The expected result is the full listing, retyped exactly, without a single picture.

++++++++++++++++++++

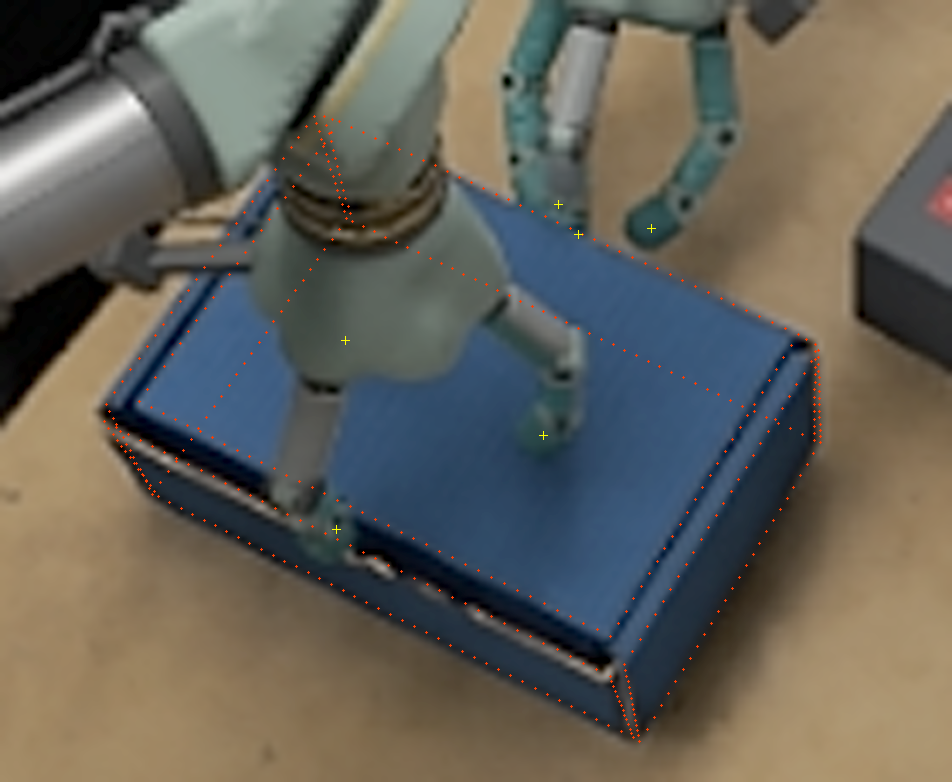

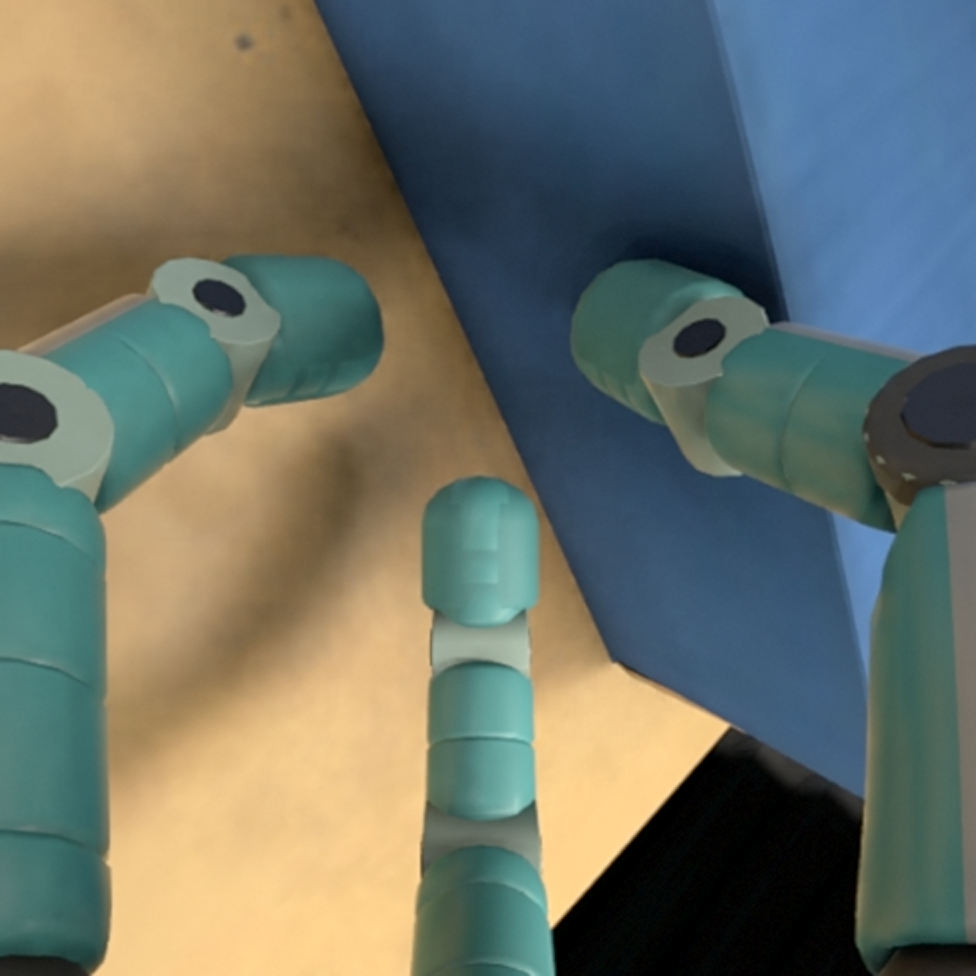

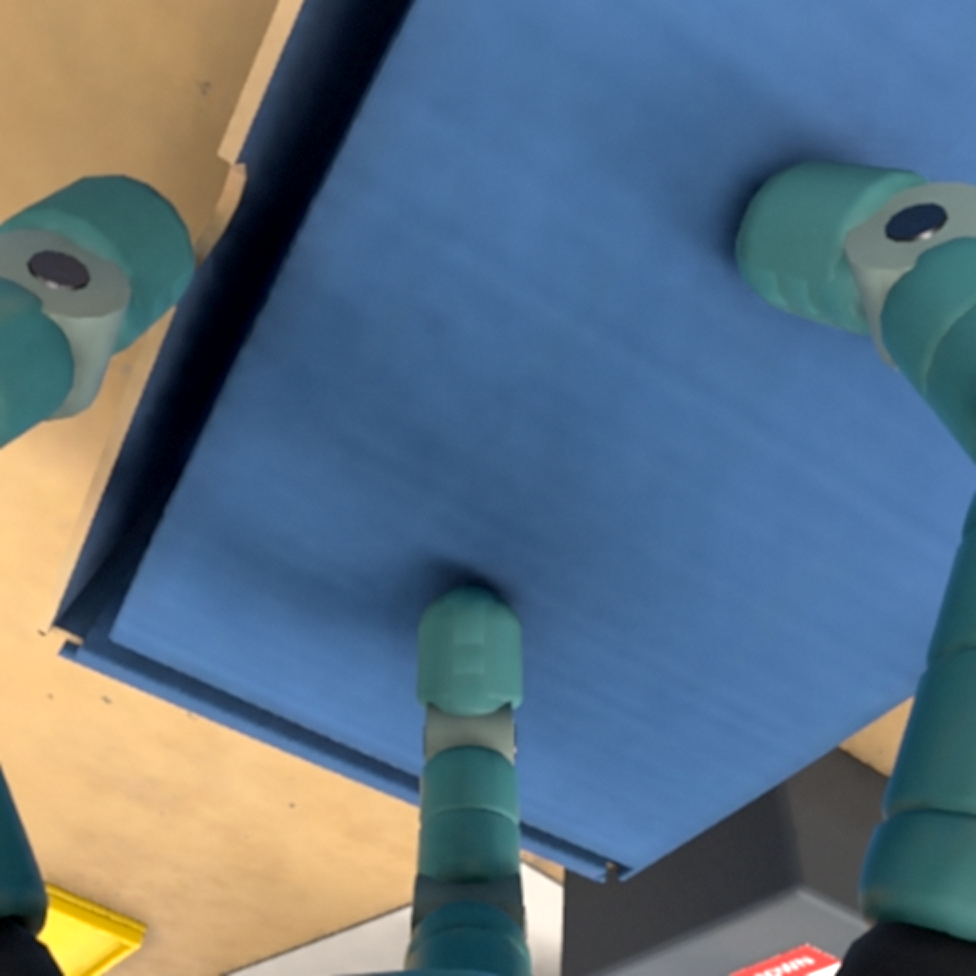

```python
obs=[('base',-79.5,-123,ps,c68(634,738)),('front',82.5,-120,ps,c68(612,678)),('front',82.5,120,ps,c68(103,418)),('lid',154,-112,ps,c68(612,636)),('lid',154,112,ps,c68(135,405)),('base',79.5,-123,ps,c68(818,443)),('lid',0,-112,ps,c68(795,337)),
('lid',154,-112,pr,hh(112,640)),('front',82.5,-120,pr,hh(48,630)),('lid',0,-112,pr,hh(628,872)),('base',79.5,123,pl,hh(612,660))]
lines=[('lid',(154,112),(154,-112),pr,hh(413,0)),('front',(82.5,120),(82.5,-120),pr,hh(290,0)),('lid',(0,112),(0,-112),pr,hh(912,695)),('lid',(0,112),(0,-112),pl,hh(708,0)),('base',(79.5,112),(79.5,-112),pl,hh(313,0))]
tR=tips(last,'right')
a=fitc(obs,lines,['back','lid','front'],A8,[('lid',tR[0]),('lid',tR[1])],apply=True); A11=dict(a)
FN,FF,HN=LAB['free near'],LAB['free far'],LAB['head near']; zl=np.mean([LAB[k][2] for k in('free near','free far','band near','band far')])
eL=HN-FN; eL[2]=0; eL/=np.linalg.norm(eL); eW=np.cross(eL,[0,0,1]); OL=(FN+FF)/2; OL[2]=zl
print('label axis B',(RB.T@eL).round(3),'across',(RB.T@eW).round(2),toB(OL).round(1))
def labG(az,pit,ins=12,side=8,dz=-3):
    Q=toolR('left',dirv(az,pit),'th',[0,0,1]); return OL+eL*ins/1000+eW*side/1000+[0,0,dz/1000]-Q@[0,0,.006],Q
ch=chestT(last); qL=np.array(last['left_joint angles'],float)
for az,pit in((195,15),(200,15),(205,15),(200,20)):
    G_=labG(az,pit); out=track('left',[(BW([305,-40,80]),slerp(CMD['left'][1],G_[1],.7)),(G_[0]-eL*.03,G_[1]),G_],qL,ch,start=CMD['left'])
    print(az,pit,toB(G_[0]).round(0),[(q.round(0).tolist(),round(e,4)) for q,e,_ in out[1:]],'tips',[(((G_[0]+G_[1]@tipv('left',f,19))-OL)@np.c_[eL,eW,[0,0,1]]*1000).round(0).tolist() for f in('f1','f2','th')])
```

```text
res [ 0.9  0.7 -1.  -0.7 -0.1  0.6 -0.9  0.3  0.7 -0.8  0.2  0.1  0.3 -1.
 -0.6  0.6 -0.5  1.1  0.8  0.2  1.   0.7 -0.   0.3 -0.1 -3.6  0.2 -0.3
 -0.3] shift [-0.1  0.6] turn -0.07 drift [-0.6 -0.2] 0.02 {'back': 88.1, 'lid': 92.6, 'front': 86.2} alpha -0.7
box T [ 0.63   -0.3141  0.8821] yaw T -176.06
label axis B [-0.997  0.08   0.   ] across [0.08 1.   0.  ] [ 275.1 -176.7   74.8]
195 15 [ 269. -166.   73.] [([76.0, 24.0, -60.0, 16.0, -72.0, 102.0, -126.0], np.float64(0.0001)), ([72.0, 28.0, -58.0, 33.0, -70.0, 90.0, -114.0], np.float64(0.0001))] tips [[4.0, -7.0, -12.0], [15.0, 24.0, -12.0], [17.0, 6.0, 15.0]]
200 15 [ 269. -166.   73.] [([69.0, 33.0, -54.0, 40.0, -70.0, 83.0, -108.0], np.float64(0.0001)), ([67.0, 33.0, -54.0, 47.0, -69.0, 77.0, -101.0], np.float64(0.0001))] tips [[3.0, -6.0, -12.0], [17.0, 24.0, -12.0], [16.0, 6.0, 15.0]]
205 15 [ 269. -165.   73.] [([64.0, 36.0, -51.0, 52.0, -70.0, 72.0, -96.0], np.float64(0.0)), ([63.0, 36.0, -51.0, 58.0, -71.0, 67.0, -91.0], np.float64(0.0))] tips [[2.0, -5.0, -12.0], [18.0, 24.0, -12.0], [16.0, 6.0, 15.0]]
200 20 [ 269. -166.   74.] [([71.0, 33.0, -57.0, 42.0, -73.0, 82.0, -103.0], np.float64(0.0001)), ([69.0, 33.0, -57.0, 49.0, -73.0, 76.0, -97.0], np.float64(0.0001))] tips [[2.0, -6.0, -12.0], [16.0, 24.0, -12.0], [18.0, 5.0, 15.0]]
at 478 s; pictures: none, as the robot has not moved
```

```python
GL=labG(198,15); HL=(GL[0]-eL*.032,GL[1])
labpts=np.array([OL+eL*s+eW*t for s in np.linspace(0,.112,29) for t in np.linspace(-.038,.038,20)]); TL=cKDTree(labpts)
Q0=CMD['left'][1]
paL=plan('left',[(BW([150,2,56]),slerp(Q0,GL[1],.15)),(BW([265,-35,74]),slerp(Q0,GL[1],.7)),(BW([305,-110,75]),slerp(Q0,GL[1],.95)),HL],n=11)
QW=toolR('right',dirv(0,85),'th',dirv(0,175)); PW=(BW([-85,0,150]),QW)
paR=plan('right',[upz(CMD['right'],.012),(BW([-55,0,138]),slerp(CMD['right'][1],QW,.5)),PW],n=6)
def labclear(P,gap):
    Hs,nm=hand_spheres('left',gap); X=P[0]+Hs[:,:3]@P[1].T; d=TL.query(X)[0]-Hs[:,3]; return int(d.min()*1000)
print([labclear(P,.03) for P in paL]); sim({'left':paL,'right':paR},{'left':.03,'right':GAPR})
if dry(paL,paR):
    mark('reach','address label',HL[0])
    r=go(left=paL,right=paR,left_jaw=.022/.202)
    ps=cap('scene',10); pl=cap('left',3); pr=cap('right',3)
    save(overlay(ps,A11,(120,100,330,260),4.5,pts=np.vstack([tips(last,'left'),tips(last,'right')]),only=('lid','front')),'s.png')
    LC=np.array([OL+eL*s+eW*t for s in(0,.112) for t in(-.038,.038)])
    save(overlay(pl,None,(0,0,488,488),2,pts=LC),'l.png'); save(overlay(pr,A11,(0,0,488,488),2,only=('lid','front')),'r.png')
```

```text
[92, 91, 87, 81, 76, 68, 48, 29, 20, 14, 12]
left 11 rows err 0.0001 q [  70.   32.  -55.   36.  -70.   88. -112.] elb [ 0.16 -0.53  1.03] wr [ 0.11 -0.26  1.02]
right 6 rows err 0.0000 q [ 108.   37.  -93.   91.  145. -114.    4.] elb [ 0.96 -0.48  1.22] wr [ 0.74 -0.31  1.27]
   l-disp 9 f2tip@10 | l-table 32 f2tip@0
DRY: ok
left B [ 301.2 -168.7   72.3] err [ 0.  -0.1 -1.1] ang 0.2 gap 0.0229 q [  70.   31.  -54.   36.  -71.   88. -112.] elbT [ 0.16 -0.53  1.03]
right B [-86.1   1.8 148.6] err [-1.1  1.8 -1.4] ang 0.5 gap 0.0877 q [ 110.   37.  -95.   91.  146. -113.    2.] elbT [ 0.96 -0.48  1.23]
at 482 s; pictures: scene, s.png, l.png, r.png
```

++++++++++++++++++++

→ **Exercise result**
```python
obs=[('base',-79.5,-123,ps,c68(634,738)),('front',82.5,-120,ps,c68(612,678)),('front',82.5,120,ps,c68(103,418)),('lid',154,-112,ps,c68(612,636)),('lid',154,112,ps,c68(135,405)),('base',79.5,-123,ps,c68(818,443)),('lid',0,-112,ps,c68(795,337)),
('lid',154,-112,pr,hh(112,640)),('front',82.5,-120,pr,hh(48,630)),('lid',0,-112,pr,hh(628,872)),('base',79.5,123,pl,hh(612,660))]
lines=[('lid',(154,112),(154,-112),pr,hh(413,0)),('front',(82.5,120),(82.5,-120),pr,hh(290,0)),('lid',(0,112),(0,-112),pr,hh(912,695)),('lid',(0,112),(0,-112),pl,hh(708,0)),('base',(79.5,112),(79.5,-112),pl,hh(313,0))]
tR=tips(last,'right')
a=fitc(obs,lines,['back','lid','front'],A8,[('lid',tR[0]),('lid',tR[1])],apply=True); A11=dict(a)
FN,FF,HN=LAB['free near'],LAB['free far'],LAB['head near']; zl=np.mean([LAB[k][2] for k in('free near','free far','band near','band far')])
eL=HN-FN; eL[2]=0; eL/=np.linalg.norm(eL); eW=np.cross(eL,[0,0,1]); OL=(FN+FF)/2; OL[2]=zl
print('label axis B',(RB.T@eL).round(3),'across',(RB.T@eW).round(2),toB(OL).round(1))
def labG(az,pit,ins=12,side=8,dz=-3):
    Q=toolR('left',dirv(az,pit),'th',[0,0,1]); return OL+eL*ins/1000+eW*side/1000+[0,0,dz/1000]-Q@[0,0,.006],Q
ch=chestT(last); qL=np.array(last['left_joint angles'],float)
for az,pit in((195,15),(200,15),(205,15),(200,20)):
    G_=labG(az,pit); out=track('left',[(BW([305,-40,80]),slerp(CMD['left'][1],G_[1],.7)),(G_[0]-eL*.03,G_[1]),G_],qL,ch,start=CMD['left'])
    print(az,pit,toB(G_[0]).round(0),[(q.round(0).tolist(),round(e,4)) for q,e,_ in out[1:]],'tips',[(((G_[0]+G_[1]@tipv('left',f,19))-OL)@np.c_[eL,eW,[0,0,1]]*1000).round(0).tolist() for f in('f1','f2','th')])
```

```text
res [ 0.9  0.7 -1.  -0.7 -0.1  0.6 -0.9  0.3  0.7 -0.8  0.2  0.1  0.3 -1.
 -0.6  0.6 -0.5  1.1  0.8  0.2  1.   0.7 -0.   0.3 -0.1 -3.6  0.2 -0.3
 -0.3] shift [-0.1  0.6] turn -0.07 drift [-0.6 -0.2] 0.02 {'back': 88.1, 'lid': 92.6, 'front': 86.2} alpha -0.7
box T [ 0.63   -0.3141  0.8821] yaw T -176.06
label axis B [-0.997  0.08   0.   ] across [0.08 1.   0.  ] [ 275.1 -176.7   74.8]
195 15 [ 269. -166.   73.] [([76.0, 24.0, -60.0, 16.0, -72.0, 102.0, -126.0], np.float64(0.0001)), ([72.0, 28.0, -58.0, 33.0, -70.0, 90.0, -114.0], np.float64(0.0001))] tips [[4.0, -7.0, -12.0], [15.0, 24.0, -12.0], [17.0, 6.0, 15.0]]
200 15 [ 269. -166.   73.] [([69.0, 33.0, -54.0, 40.0, -70.0, 83.0, -108.0], np.float64(0.0001)), ([67.0, 33.0, -54.0, 47.0, -69.0, 77.0, -101.0], np.float64(0.0001))] tips [[3.0, -6.0, -12.0], [17.0, 24.0, -12.0], [16.0, 6.0, 15.0]]
205 15 [ 269. -165.   73.] [([64.0, 36.0, -51.0, 52.0, -70.0, 72.0, -96.0], np.float64(0.0)), ([63.0, 36.0, -51.0, 58.0, -71.0, 67.0, -91.0], np.float64(0.0))] tips [[2.0, -5.0, -12.0], [18.0, 24.0, -12.0], [16.0, 6.0, 15.0]]
200 20 [ 269. -166.   74.] [([71.0, 33.0, -57.0, 42.0, -73.0, 82.0, -103.0], np.float64(0.0001)), ([69.0, 33.0, -57.0, 49.0, -73.0, 76.0, -97.0], np.float64(0.0001))] tips [[2.0, -6.0, -12.0], [16.0, 24.0, -12.0], [18.0, 5.0, 15.0]]
at 478 s; pictures: none, as the robot has not moved
```

```python
GL=labG(198,15); HL=(GL[0]-eL*.032,GL[1])
labpts=np.array([OL+eL*s+eW*t for s in np.linspace(0,.112,29) for t in np.linspace(-.038,.038,20)]); TL=cKDTree(labpts)
Q0=CMD['left'][1]
paL=plan('left',[(BW([150,2,56]),slerp(Q0,GL[1],.15)),(BW([265,-35,74]),slerp(Q0,GL[1],.7)),(BW([305,-110,75]),slerp(Q0,GL[1],.95)),HL],n=11)
QW=toolR('right',dirv(0,85),'th',dirv(0,175)); PW=(BW([-85,0,150]),QW)
paR=plan('right',[upz(CMD['right'],.012),(BW([-55,0,138]),slerp(CMD['right'][1],QW,.5)),PW],n=6)
def labclear(P,gap):
    Hs,nm=hand_spheres('left',gap); X=P[0]+Hs[:,:3]@P[1].T; d=TL.query(X)[0]-Hs[:,3]; return int(d.min()*1000)
print([labclear(P,.03) for P in paL]); sim({'left':paL,'right':paR},{'left':.03,'right':GAPR})
if dry(paL,paR):
    mark('reach','address label',HL[0])
    r=go(left=paL,right=paR,left_jaw=.022/.202)
    ps=cap('scene',10); pl=cap('left',3); pr=cap('right',3)
    save(overlay(ps,A11,(120,100,330,260),4.5,pts=np.vstack([tips(last,'left'),tips(last,'right')]),only=('lid','front')),'s.png')
    LC=np.array([OL+eL*s+eW*t for s in(0,.112) for t in(-.038,.038)])
    save(overlay(pl,None,(0,0,488,488),2,pts=LC),'l.png'); save(overlay(pr,A11,(0,0,488,488),2,only=('lid','front')),'r.png')
```

```text
[92, 91, 87, 81, 76, 68, 48, 29, 20, 14, 12]
left 11 rows err 0.0001 q [  70.   32.  -55.   36.  -70.   88. -112.] elb [ 0.16 -0.53  1.03] wr [ 0.11 -0.26  1.02]
right 6 rows err 0.0000 q [ 108.   37.  -93.   91.  145. -114.    4.] elb [ 0.96 -0.48  1.22] wr [ 0.74 -0.31  1.27]
   l-disp 9 f2tip@10 | l-table 32 f2tip@0
DRY: ok
left B [ 301.2 -168.7   72.3] err [ 0.  -0.1 -1.1] ang 0.2 gap 0.0229 q [  70.   31.  -54.   36.  -71.   88. -112.] elbT [ 0.16 -0.53  1.03]
right B [-86.1   1.8 148.6] err [-1.1  1.8 -1.4] ang 0.5 gap 0.0877 q [ 110.   37.  -95.   91.  146. -113.    2.] elbT [ 0.96 -0.48  1.23]
at 482 s; pictures: scene, s.png, l.png, r.png
```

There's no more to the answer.